Well of course, we had to acknowledge writing up is the term used to describe a stage in research, and particularly the doctorate. I’m writing up says I’m in the later stage of the work, I’m now constructing The Big Book, I’m not out and about, I’m at my desk and I’m scribbling away. Congratulate me I’ve reached the writing up stage, the end is nigh. ( Yes it is. Hooray. Keep going. You can do it. ). Bear with me if I’m like the proverbial bear with the sore head, I’m writing up (Yes, writing can do that to you. Us too. After all, 100k words is no mean feat.)

But, we said, often in chorus, that’s fine as long as it doesn’t mean that we give the impression, we believe, we tell ourselves, that writing only comes at the end of the research and the end of the doctorate. We actually write all the way through the research and doctoral process, or at least it’s better if we do. Yes, there’s something particular and challenging about producing the thesis at the end – but is that best captured in the word up? Or writing up?

And, we’d say putting on serious faces, the term writing up can also be interpreted as meaning that we have actually finished with the thinking work … all we need to do now is write it up. The research is done, dusted, lay down misere. No worries, right?  Only putting the words on paper to go. That interpretation really trivialises the very hard work involved in creating text.

And perhaps the thinking is not actually all completed. Of course there are some bits of the thesis that are – we know what we did, for instance and writing about our methods and process can be a matter of crafting the well-known. And there may be other bits of the thesis that we feel pretty secure about. But most of the time, despite our best planning, abstract, tiny texts, storyboards, mind-maps and accumulation files, there’s still some thinking work left to do. And then some. Writing up doesn’t mean all of the thinking work is over. Writing a thesis is often thinking with and through the writing. Writing with. Writing in the middle. Writing through.
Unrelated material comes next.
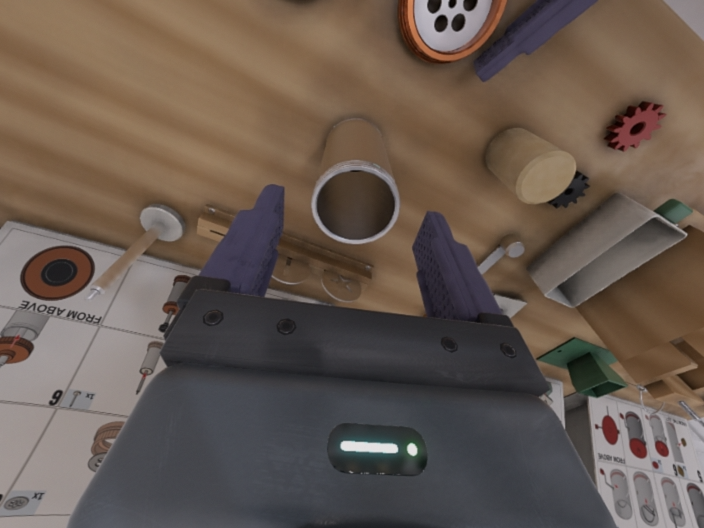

Writing beyond.

Well, hardly surprising that Barbara and my clownish performances didn’t lead to change. After all, we never came up with a term good enough to replace “writing up”. Even putting our objections on paper in our first book (2006) didn’t make a dent in its popularity. B and P weak, writing up strong. Our categorical failure was/is because the term does do very helpful work when used as a fairly clear stage of the research.

Ah, but the term still niggles. I twitch when I hear it. I even occasionally find myself starting to use it and then pull myself up short. However, the term writing up is simply ubiquitous and widely understood. It’s part of the scholarly lexicon. Well, OK then. I give up. I hear you and I understand what you are saying. But don’t expect me to utter these words. I may put up with it, but you’ll never get me to like “writing up”.